22 teams enter the competition in the round of 32. They are joined by ten teams from the qualifying round. Teams marked (Q) advanced from qualifying.

Seeded:
- FRA Lyon
- GER Turbine Potsdam
- ENG Arsenal
- RUS Rossiyanka
- ITA Torres
- GER Wolfsburg
- DEN Brøndby
- SWE LdB Malmö
- CZE Sparta Praha
- DEN Fortuna Hjørring
- FRA Paris S-G
- AUT Neulengbach
- RUS Zorkiy Krasnogorsk
- SCO Glasgow City (Q)
- ENG Birmingham City
- POL Unia Racibórz (Q)

Unseeded:
- SWE Tyresö
- SUI Zürich (Q)
- BEL Standard Liège
- CYP Apollon Limassol (Q)
- ITA Tavagnacco
- KAZ CSHVSM Kairat
- HUN MTK (Q)
- ESP Barcelona
- NOR Lillestrøm SK
- FIN PK-35 Vantaa (Q)
- ISL Thór/KA
- AUT Spratzern
- NED Twente (Q)
- SRB Spartak Subotica (Q)
- EST Pärnu JK (Q)
- TUR Konak Belediyesi (Q)

===Round of 32===
The round of 32 and round of 16 was drawn on 5 September 2013. Teams from the same association or qualifying group could not be drawn together. Seeded teams played the second leg at home.

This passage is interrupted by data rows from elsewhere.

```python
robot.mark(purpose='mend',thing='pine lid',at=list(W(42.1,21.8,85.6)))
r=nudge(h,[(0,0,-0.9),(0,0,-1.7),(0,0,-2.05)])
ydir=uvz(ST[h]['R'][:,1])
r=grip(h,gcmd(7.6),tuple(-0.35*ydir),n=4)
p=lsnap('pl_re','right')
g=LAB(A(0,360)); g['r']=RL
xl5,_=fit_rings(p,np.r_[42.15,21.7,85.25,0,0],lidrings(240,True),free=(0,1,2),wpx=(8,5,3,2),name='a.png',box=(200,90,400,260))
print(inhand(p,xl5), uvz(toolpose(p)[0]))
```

Teams are awarded 20,000 Euro for both legs. A sum criticized to be too small by team managers, leaving teams like Arsenal who have to fly by plane with financial losses.

| Team 1 | Agg.Tooltip Aggregate score | Team 2 | 1st leg | 2nd leg |
|---|---|---|---|---|
| Thór/KA | 2–6 | Zorkiy Krasnogorsk | 1–2 | 1–4 |
| PK-35 Vantaa | 0–4 | Birmingham City | 0–3 | 0–1 |
| CSHVSM Kairat | 2–18 | Arsenal | 1–7 | 1–11 |
| Standard Liège | 3–5 | Glasgow City | 2–2 | 1–3 |
| Tavagnacco | 3–4 | Fortuna Hjørring | 3–2 | 0–2 |
| Tyresö | 2–1 | Paris Saint-Germain | 2–1 | 0–0 |
| Konak Belediyesi | 2–1 | Unia Racibórz | 2–1 | 0–0 |
| Apollon Limassol | 2–3 | Neulengbach | 1–2 | 1–1 |
| Spartak Subotica | 3–5 | Rossiyanka | 2–4 | 1–1 |
| Spratzern | 3–5 | Torres | 2–2 | 1–3 |
| MTK | 0–11 | Turbine Potsdam | 0–5 | 0–6 |
| Twente | 0–10 | Lyon | 0–4 | 0–6 |
| Lillestrøm SK | 1–8 | Malmö | 1–3 | 0–5 |
| Pärnu JK | 0–27 | Wolfsburg | 0–14 | 0–13 |
| Barcelona | 2–2 (a) | Brøndby | 0–0 | 2–2 |
| Zürich | 3–2 | Sparta Prague | 2–1 | 1–1 |

===Round of 16===

| Team 1 | Agg.Tooltip Aggregate score | Team 2 | 1st leg | 2nd leg |
|---|---|---|---|---|
| Zorkiy Krasnogorsk | 2–7 | Birmingham City | 0–2 | 2–5 |
| Arsenal | 6–2 | Glasgow City | 3–0 | 3–2 |
| Fortuna Hjørring | 1–6 | Tyresö | 1–2 | 0–4 |
| Konak Belediyesi | 0–6 | Neulengbach | 0–3 | 0–3 |
| Rossiyanka | 1–2 | Torres | 1–0 | 0–2 |
| Turbine Potsdam | (a) 2–2 | Lyon | 0–1 | 2–1 |
| Malmö | 2–5 | Wolfsburg | 1–2 | 1–3 |
| Barcelona | 6–1 | Zürich | 3–0 | 3–1 |

===Quarter-finals===
An open draw for the quarterfinals and the following rounds on was held 21 November 2013. Matches were played on 22/23 and 29/30 March 2014.

- Notes

| Team 1 | Agg.Tooltip Aggregate score | Team 2 | 1st leg | 2nd leg |
|---|---|---|---|---|
| Birmingham City | 3–0 | Arsenal | 1–0 | 2–0 |
| Tyresö | 8–1 | Neulengbach | 8–1 | 0–0 |
| Torres | 1–12 | Turbine Potsdam | 0–8 | 1–4 |
| Wolfsburg | 5–0 | Barcelona | 3–0 | 2–0 |

===Semi-finals===
Matches were played on 19 and 27 April 2014.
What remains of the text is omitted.